Немного робея, Элка взойдёт на ложе Робсона, в его никогда не заправляемую постель, возляжет на ветхие простыни, но это случится потом, а пока она будет любить Штерна, как любят первого, – просто за саму любовь, – все эти мальчишеские поцелуи, вжимая колючую голову в живот, его глупую голову, непонимающую ничего в настоящей взрослой любви, – которая случается, – слышишь, Штерн? – она просто обваливается на тебя, – ураган, вихрь, и тогда всё, что мешает ей осуществиться, состояться, быть, – отходит, опадает, как прошлогодние листья, как жухлая трава, – все эти наши смешные словечки, и это сумашествие, бегство по крышам на ноябрьские, милицейский свисток, ветер с дождём, а потом, – помнишь, что было потом, Штерн? – как мы согревались плодово-ягодным в высотке на Ленина и заговорщицки подмигивали друг другу, – тоже мне диссиденты, – а потом ты свернул флаг и попросил, – спрячь, Элка, – и я унесла флаг к себе и пристроила в платяном шкафу, и он чудесно ужился там вместе с моими лифчиками и драными джинсами, – а что было потом, Штерн, – Элка смеётся, уронив бедовую голову на скрещенные локти, и Штерн несмело водит ладонью, – туда-сюда, туда-сюда, вдоль выступающих позвонков, сдвигая тонкую ткань, – бледный, взмокший, с искривленной дужкой очков, он водит смычком, поджав нижнюю губу, – выводит соль, а потом – ля, – ещё, мычит Элка и вливает второй стакан, её уже мутит, и кислая волна покатывает к гортани, – ещё, мычит она, – ей всегда мало, всегда, – она рычит и выпивает залпом, и рушится, обваливается, вместе с потолком, кроватью, люстрой, и тогда уже Штерн, смелея, втискивает узкую ладонь изощрённейшим способом, и там уже выжимает, выкручивает, вытряхивает хриплое соло из Элкиной гортани. Давай, Штерн, давай, миленький, – воет она, впиваясь ногтями в его бледный живот с голубеющей ямкой пупка, и мучит, и рвёт, наяривает свой знаменитый бэк-вокал…
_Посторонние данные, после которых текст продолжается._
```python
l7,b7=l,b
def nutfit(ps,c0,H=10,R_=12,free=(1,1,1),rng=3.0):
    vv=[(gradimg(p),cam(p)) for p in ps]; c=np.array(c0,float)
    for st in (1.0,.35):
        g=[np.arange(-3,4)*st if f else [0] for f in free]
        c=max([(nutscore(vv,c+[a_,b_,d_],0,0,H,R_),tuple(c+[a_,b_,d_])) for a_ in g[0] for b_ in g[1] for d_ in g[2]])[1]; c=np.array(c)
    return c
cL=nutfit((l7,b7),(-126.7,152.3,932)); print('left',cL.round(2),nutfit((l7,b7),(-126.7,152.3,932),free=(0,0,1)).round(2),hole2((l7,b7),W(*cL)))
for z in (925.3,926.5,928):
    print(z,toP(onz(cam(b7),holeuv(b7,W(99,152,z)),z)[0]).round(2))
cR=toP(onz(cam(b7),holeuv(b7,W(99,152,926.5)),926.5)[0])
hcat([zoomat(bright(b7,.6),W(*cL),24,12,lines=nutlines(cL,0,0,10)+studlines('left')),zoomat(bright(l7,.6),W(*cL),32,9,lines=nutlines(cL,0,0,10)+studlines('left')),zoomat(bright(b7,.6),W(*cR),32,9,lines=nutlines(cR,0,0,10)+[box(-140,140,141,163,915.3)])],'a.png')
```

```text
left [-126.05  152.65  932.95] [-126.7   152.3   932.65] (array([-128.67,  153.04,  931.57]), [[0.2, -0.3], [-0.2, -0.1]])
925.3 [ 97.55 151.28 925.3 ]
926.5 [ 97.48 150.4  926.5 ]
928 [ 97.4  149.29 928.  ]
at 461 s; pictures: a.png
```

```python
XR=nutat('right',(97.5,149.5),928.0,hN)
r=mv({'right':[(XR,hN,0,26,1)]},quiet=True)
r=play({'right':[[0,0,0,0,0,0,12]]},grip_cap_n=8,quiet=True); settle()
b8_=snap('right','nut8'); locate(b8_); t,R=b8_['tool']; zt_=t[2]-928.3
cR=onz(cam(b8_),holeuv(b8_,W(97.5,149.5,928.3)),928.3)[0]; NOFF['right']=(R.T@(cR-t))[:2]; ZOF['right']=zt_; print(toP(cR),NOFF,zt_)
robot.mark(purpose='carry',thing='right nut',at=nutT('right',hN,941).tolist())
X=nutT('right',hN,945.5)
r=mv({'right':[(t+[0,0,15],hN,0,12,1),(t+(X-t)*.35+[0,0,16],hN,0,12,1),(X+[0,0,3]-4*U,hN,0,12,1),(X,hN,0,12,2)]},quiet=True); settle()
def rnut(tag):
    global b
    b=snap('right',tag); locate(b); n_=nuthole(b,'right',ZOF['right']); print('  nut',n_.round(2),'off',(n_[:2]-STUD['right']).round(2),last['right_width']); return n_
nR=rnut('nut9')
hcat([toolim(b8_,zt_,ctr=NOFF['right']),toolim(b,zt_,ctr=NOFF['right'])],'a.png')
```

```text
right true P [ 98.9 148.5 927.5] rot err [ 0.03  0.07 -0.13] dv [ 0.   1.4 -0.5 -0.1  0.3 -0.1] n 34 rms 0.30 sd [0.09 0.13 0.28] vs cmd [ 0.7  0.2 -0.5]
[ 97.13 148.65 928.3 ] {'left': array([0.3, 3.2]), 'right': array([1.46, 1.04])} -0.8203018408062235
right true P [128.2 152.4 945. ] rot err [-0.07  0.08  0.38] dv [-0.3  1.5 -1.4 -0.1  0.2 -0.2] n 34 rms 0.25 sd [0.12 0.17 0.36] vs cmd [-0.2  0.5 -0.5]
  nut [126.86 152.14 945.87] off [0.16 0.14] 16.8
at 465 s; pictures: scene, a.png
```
И тогда Штерн, переступая через разбросанные там и сям, как это и положено при настоящей взрослой любви, – переступая клетчатую ковбойку, маленький чёрный лифчик, хлопчатобумажную майку, – где мои трусы, Штерн, где трусы, – что-то смешное, трогательное, кружевное, донельзя условное, – он нашаривает лохматые тапки и бредёт спотыкаясь в ванную комнату, и там гремит чем-то, тазами, миской, – шумит газовая колонка, – вначале кипяток, а потом – опять холодная, – он жадно припадает к крану с холодной водой, с привкусом хлора и ржавчины.